Une nouvelle forme de surveillance sonore, qui complèterait l'omniprésente surveillance visuelle des caméras vidéos, est-elle en train de voir le jour? Si les capacités actuelles de Shotspotter semblent incapables de reconnaître une voix dans la masse ou d'isoler une conversation distante, on doit bien avouer qu'une telle possibilité devient envisageable, et qu'il faudra peut-être bientôt faire attention aux paroles que l'on prononcera en public.

11 octobre 2006

Les dollars tombent du ciel pour les drones policiers

Le budget du ministère étatsunien de la sécurité intérieure (DHS) pour l'année 2007 prévoit d'attribuer 25 millions de dollars pour l'achat et la mise en service de drones de surveillance des frontières maritimes et terrestres du pays (ce qui inclut la frontière avec le Canada). Cette décision n'a donc pas été affectée par l'écrasement d'un tel engin en avril dernier en Arizona, qui avait soulevé la question de la sécurité entourant l'utilisation de ces aéronefs sans pilotes dans des environnements non-guerriers. Plus récemment, deux drone belges de la force de paix EUFOR se sont écrasés au Congo dans la capitale Kinshasa, le plus récent incident ayant tué une personne et en ayant blessé deux autres.
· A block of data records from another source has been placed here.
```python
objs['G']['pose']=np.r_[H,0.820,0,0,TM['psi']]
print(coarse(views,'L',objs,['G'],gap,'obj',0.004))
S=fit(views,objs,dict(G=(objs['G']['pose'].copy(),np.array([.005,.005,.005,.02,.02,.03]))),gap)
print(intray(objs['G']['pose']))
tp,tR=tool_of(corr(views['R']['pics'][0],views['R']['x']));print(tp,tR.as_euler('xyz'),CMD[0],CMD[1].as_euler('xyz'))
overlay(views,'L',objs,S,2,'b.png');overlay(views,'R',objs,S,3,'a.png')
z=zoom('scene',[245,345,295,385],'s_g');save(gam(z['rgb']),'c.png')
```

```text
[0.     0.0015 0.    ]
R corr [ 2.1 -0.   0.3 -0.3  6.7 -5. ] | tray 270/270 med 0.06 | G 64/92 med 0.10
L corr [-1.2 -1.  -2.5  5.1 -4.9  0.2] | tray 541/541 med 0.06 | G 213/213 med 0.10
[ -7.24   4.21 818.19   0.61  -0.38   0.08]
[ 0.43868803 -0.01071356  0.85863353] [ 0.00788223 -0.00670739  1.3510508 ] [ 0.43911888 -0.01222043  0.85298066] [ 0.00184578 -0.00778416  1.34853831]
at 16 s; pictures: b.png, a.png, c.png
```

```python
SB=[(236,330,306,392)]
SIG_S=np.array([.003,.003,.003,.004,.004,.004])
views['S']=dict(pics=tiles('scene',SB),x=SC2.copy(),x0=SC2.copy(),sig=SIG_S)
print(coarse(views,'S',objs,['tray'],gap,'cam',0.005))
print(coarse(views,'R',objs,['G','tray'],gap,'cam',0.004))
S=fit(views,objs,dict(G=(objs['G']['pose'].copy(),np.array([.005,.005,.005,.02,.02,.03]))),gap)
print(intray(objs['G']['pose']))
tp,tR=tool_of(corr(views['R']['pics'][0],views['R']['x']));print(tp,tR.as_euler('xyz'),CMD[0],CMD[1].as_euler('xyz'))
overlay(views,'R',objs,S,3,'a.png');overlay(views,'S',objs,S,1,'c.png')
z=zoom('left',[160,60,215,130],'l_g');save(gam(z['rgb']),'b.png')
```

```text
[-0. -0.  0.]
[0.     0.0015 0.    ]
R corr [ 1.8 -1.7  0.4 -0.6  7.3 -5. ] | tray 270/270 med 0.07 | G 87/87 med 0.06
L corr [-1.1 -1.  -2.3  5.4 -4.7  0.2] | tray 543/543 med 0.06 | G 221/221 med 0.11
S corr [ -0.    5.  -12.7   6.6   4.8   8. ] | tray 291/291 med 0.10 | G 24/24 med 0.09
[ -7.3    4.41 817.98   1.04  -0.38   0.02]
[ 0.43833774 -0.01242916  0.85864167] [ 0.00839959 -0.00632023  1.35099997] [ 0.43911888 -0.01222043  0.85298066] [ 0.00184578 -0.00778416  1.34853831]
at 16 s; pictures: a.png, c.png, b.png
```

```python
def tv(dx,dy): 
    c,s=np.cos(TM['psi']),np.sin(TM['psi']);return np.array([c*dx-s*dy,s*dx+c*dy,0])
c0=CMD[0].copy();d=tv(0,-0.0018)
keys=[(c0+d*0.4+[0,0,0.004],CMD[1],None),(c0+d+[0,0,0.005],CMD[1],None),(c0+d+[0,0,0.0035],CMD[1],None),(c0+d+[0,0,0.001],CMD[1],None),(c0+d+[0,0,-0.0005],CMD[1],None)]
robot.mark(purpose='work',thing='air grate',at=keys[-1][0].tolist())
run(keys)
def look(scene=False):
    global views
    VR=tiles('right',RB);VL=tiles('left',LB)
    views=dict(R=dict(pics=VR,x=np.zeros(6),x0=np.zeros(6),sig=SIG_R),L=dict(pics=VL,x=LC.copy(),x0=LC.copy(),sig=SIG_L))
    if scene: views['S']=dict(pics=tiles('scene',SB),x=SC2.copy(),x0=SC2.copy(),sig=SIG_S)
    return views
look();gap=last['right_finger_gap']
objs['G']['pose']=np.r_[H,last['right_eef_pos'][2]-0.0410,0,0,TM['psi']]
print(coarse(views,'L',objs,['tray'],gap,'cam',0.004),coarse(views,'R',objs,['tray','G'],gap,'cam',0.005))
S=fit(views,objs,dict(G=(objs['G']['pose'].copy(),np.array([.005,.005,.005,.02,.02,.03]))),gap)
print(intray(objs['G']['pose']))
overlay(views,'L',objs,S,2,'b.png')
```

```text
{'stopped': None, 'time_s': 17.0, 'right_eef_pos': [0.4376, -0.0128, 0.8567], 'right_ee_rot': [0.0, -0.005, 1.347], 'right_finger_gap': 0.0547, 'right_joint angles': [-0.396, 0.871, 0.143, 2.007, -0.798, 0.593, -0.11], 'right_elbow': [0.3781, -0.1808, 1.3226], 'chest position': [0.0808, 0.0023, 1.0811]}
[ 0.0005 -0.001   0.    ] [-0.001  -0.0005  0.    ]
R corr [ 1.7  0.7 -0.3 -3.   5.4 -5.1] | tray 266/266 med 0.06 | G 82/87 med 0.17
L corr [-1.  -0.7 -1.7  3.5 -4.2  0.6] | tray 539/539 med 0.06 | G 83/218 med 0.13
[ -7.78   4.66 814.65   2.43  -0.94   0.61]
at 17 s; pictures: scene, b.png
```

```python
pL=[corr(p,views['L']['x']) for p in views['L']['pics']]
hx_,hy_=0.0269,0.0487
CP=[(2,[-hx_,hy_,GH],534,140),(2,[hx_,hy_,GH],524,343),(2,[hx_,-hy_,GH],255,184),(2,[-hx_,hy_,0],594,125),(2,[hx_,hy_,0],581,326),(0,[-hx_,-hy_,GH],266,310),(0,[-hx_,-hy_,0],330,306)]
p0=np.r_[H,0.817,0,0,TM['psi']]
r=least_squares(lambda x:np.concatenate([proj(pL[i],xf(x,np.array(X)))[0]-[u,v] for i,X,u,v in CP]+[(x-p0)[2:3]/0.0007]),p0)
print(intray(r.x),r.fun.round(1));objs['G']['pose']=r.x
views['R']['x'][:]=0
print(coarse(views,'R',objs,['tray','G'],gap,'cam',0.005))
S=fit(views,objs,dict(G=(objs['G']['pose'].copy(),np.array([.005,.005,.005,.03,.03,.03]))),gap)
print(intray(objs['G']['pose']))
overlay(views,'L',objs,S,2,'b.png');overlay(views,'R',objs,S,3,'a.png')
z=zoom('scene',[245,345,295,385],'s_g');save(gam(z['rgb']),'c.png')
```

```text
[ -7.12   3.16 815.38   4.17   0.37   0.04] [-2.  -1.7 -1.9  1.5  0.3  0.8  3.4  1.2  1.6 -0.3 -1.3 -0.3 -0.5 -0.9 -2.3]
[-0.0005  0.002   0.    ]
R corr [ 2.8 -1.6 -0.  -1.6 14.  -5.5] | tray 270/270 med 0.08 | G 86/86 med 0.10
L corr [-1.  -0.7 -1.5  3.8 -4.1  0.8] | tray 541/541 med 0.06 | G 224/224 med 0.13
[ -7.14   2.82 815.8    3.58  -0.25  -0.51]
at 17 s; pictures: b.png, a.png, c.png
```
L'Autorité Fédérale de l'Aviation (FAA) américaine, consciente de nombreuses questions encore non résolues sur ce point a d'ailleurs signifié au Shériff de Los Angeles qui prévoyait de tester son propre drone la nécessité d'obtenir un permis de vol spécifique avant de poursuivre toute expérimentation. De plus, la FAA a mandaté la société Lockheed Martin afin de l'aider à intégrer ces nouveaux objets volants au trafic aérien civil déjà passablement congestionné. Petit détail d'importance, Lockheed est l'un des principaux fabricants de drones aux USA. Cela n'aidera certainement pas à une évaluation objective de l'efficacité de ces outils pour des missions policières, qui laisse certains observateurs tel que l'Inspecteur du DHS dubitatif. Celui-ci a en effet déclaré au Congrès américain en décembre 2005 que les drones, en raison de la maintenance requise et de leur fragilité structurelle coûtaient environ deux fois plus cher à utiliser que des aéronefs avec pilotes. Cette voix discordante n'a visiblement pas eu un grand impact sur les législateurs.

19 septembre 2006

La caméra de surveillance voudrait vous dire un mot

Dans un nouvel effort de déshumanisation des relations humaines, la ville de Middlesbrough, au Royaume Uni, vient de franchir un pas de géant pour l'humanité. Elle vient en effet d'installer sept caméras de surveillance munies de haut-parleurs, comme nous l'apprend une dépêche de l'AFP reprise dans La Presse. Ces haut-parleurs permettent aux opérateurs des caméras d'interpeller directement les personnes surprises en train de commettre des "incivilités" comme jeter des papiers gras par terre, traverser en dehors des passages piétons, ou vandaliser des équipements publics. Selon un conseiller municipal, il s'agit d'une "espèce d'humiliation publique, mais cela signifie que les gens ne recommenceront plus"... Ou peut-être vont-ils justement trouver distrayant de provoquer cette voix qui descend du ciel? Par ailleurs, ce souci de "nettoyer" l'espace urbain de tout signe visible de désordre donne lieu à une nouvelle forme de pollution sonore qui aura certainement vite fait d'exaspérer les piétons.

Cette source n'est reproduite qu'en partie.